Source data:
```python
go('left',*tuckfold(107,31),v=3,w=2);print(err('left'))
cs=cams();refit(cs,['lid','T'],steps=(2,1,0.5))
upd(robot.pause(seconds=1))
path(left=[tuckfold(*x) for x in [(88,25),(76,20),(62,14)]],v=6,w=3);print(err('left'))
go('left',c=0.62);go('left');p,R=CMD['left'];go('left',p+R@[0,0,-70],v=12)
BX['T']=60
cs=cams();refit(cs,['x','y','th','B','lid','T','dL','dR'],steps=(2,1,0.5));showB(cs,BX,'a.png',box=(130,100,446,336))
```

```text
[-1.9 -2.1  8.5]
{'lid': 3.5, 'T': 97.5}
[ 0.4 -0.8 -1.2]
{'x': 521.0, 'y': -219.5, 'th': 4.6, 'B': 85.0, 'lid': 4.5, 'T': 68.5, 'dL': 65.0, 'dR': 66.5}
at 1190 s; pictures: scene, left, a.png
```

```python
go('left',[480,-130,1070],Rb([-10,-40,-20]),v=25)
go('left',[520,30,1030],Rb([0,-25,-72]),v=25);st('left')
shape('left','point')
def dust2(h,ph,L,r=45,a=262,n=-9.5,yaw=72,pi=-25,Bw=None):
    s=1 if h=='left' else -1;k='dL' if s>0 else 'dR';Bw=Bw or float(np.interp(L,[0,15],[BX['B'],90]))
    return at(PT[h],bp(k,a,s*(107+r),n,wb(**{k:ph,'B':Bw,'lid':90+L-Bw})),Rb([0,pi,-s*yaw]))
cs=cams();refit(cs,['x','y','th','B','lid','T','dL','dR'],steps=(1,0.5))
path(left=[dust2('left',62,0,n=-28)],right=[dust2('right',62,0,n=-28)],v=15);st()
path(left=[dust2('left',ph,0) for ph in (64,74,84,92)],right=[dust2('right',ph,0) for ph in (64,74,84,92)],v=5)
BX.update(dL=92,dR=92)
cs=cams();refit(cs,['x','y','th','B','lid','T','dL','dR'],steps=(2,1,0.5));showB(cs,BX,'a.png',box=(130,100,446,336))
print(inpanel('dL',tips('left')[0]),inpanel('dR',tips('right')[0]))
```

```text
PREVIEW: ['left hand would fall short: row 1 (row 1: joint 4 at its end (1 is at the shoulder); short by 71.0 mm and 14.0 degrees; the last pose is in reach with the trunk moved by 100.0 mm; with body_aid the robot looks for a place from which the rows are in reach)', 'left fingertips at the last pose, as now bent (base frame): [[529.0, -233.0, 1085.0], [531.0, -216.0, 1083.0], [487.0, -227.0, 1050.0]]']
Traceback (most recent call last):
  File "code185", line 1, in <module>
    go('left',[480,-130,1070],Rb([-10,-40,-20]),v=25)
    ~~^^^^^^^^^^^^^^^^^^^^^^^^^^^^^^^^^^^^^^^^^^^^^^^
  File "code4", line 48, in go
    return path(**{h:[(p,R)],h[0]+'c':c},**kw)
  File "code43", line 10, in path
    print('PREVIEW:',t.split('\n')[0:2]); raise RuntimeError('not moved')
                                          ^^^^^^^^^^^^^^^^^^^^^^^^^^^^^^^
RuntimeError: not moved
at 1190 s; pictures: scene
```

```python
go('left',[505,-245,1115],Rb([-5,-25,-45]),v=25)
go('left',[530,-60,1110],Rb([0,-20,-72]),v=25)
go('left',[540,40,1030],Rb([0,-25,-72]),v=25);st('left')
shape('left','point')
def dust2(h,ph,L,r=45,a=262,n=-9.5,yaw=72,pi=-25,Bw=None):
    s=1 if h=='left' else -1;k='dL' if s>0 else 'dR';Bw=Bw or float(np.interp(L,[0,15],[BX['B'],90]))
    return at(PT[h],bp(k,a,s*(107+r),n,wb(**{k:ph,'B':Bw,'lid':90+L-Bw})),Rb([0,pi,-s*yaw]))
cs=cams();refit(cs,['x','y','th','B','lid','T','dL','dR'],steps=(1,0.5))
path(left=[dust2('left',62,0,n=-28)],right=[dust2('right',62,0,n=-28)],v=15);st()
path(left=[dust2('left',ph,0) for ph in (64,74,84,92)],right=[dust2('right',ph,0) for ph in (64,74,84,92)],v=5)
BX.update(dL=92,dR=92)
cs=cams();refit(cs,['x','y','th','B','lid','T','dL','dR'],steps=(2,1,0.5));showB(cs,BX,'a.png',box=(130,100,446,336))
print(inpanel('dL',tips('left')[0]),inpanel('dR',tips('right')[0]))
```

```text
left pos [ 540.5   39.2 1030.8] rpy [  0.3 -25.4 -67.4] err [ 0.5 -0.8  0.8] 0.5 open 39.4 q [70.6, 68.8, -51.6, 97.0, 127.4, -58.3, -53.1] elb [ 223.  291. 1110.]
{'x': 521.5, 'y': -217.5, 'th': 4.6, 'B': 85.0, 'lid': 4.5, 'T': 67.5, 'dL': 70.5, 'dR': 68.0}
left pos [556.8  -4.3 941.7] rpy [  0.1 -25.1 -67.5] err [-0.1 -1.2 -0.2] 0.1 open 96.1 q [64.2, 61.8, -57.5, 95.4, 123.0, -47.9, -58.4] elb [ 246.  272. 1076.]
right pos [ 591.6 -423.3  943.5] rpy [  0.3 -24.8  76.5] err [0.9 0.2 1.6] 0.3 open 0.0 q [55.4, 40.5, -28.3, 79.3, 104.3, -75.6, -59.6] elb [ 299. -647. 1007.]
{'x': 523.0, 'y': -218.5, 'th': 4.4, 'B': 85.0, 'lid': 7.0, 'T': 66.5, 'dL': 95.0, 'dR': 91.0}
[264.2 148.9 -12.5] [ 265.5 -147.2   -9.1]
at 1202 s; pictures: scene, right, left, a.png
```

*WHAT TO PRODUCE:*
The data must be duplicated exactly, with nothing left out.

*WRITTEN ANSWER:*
```python
go('left',*tuckfold(107,31),v=3,w=2);print(err('left'))
cs=cams();refit(cs,['lid','T'],steps=(2,1,0.5))
upd(robot.pause(seconds=1))
path(left=[tuckfold(*x) for x in [(88,25),(76,20),(62,14)]],v=6,w=3);print(err('left'))
go('left',c=0.62);go('left');p,R=CMD['left'];go('left',p+R@[0,0,-70],v=12)
BX['T']=60
cs=cams();refit(cs,['x','y','th','B','lid','T','dL','dR'],steps=(2,1,0.5));showB(cs,BX,'a.png',box=(130,100,446,336))
```

```text
[-1.9 -2.1  8.5]
{'lid': 3.5, 'T': 97.5}
[ 0.4 -0.8 -1.2]
{'x': 521.0, 'y': -219.5, 'th': 4.6, 'B': 85.0, 'lid': 4.5, 'T': 68.5, 'dL': 65.0, 'dR': 66.5}
at 1190 s; pictures: scene, left, a.png
```

```python
go('left',[480,-130,1070],Rb([-10,-40,-20]),v=25)
go('left',[520,30,1030],Rb([0,-25,-72]),v=25);st('left')
shape('left','point')
def dust2(h,ph,L,r=45,a=262,n=-9.5,yaw=72,pi=-25,Bw=None):
    s=1 if h=='left' else -1;k='dL' if s>0 else 'dR';Bw=Bw or float(np.interp(L,[0,15],[BX['B'],90]))
    return at(PT[h],bp(k,a,s*(107+r),n,wb(**{k:ph,'B':Bw,'lid':90+L-Bw})),Rb([0,pi,-s*yaw]))
cs=cams();refit(cs,['x','y','th','B','lid','T','dL','dR'],steps=(1,0.5))
path(left=[dust2('left',62,0,n=-28)],right=[dust2('right',62,0,n=-28)],v=15);st()
path(left=[dust2('left',ph,0) for ph in (64,74,84,92)],right=[dust2('right',ph,0) for ph in (64,74,84,92)],v=5)
BX.update(dL=92,dR=92)
cs=cams();refit(cs,['x','y','th','B','lid','T','dL','dR'],steps=(2,1,0.5));showB(cs,BX,'a.png',box=(130,100,446,336))
print(inpanel('dL',tips('left')[0]),inpanel('dR',tips('right')[0]))
```

```text
PREVIEW: ['left hand would fall short: row 1 (row 1: joint 4 at its end (1 is at the shoulder); short by 71.0 mm and 14.0 degrees; the last pose is in reach with the trunk moved by 100.0 mm; with body_aid the robot looks for a place from which the rows are in reach)', 'left fingertips at the last pose, as now bent (base frame): [[529.0, -233.0, 1085.0], [531.0, -216.0, 1083.0], [487.0, -227.0, 1050.0]]']
Traceback (most recent call last):
  File "code185", line 1, in <module>
    go('left',[480,-130,1070],Rb([-10,-40,-20]),v=25)
    ~~^^^^^^^^^^^^^^^^^^^^^^^^^^^^^^^^^^^^^^^^^^^^^^^
  File "code4", line 48, in go
    return path(**{h:[(p,R)],h[0]+'c':c},**kw)
  File "code43", line 10, in path
    print('PREVIEW:',t.split('\n')[0:2]); raise RuntimeError('not moved')
                                          ^^^^^^^^^^^^^^^^^^^^^^^^^^^^^^^
RuntimeError: not moved
at 1190 s; pictures: scene
```

```python
go('left',[505,-245,1115],Rb([-5,-25,-45]),v=25)
go('left',[530,-60,1110],Rb([0,-20,-72]),v=25)
go('left',[540,40,1030],Rb([0,-25,-72]),v=25);st('left')
shape('left','point')
def dust2(h,ph,L,r=45,a=262,n=-9.5,yaw=72,pi=-25,Bw=None):
    s=1 if h=='left' else -1;k='dL' if s>0 else 'dR';Bw=Bw or float(np.interp(L,[0,15],[BX['B'],90]))
    return at(PT[h],bp(k,a,s*(107+r),n,wb(**{k:ph,'B':Bw,'lid':90+L-Bw})),Rb([0,pi,-s*yaw]))
cs=cams();refit(cs,['x','y','th','B','lid','T','dL','dR'],steps=(1,0.5))
path(left=[dust2('left',62,0,n=-28)],right=[dust2('right',62,0,n=-28)],v=15);st()
path(left=[dust2('left',ph,0) for ph in (64,74,84,92)],right=[dust2('right',ph,0) for ph in (64,74,84,92)],v=5)
BX.update(dL=92,dR=92)
cs=cams();refit(cs,['x','y','th','B','lid','T','dL','dR'],steps=(2,1,0.5));showB(cs,BX,'a.png',box=(130,100,446,336))
print(inpanel('dL',tips('left')[0]),inpanel('dR',tips('right')[0]))
```

```text
left pos [ 540.5   39.2 1030.8] rpy [  0.3 -25.4 -67.4] err [ 0.5 -0.8  0.8] 0.5 open 39.4 q [70.6, 68.8, -51.6, 97.0, 127.4, -58.3, -53.1] elb [ 223.  291. 1110.]
{'x': 521.5, 'y': -217.5, 'th': 4.6, 'B': 85.0, 'lid': 4.5, 'T': 67.5, 'dL': 70.5, 'dR': 68.0}
left pos [556.8  -4.3 941.7] rpy [  0.1 -25.1 -67.5] err [-0.1 -1.2 -0.2] 0.1 open 96.1 q [64.2, 61.8, -57.5, 95.4, 123.0, -47.9, -58.4] elb [ 246.  272. 1076.]
right pos [ 591.6 -423.3  943.5] rpy [  0.3 -24.8  76.5] err [0.9 0.2 1.6] 0.3 open 0.0 q [55.4, 40.5, -28.3, 79.3, 104.3, -75.6, -59.6] elb [ 299. -647. 1007.]
{'x': 523.0, 'y': -218.5, 'th': 4.4, 'B': 85.0, 'lid': 7.0, 'T': 66.5, 'dL': 95.0, 'dR': 91.0}
[264.2 148.9 -12.5] [ 265.5 -147.2   -9.1]
at 1202 s; pictures: scene, right, left, a.png
```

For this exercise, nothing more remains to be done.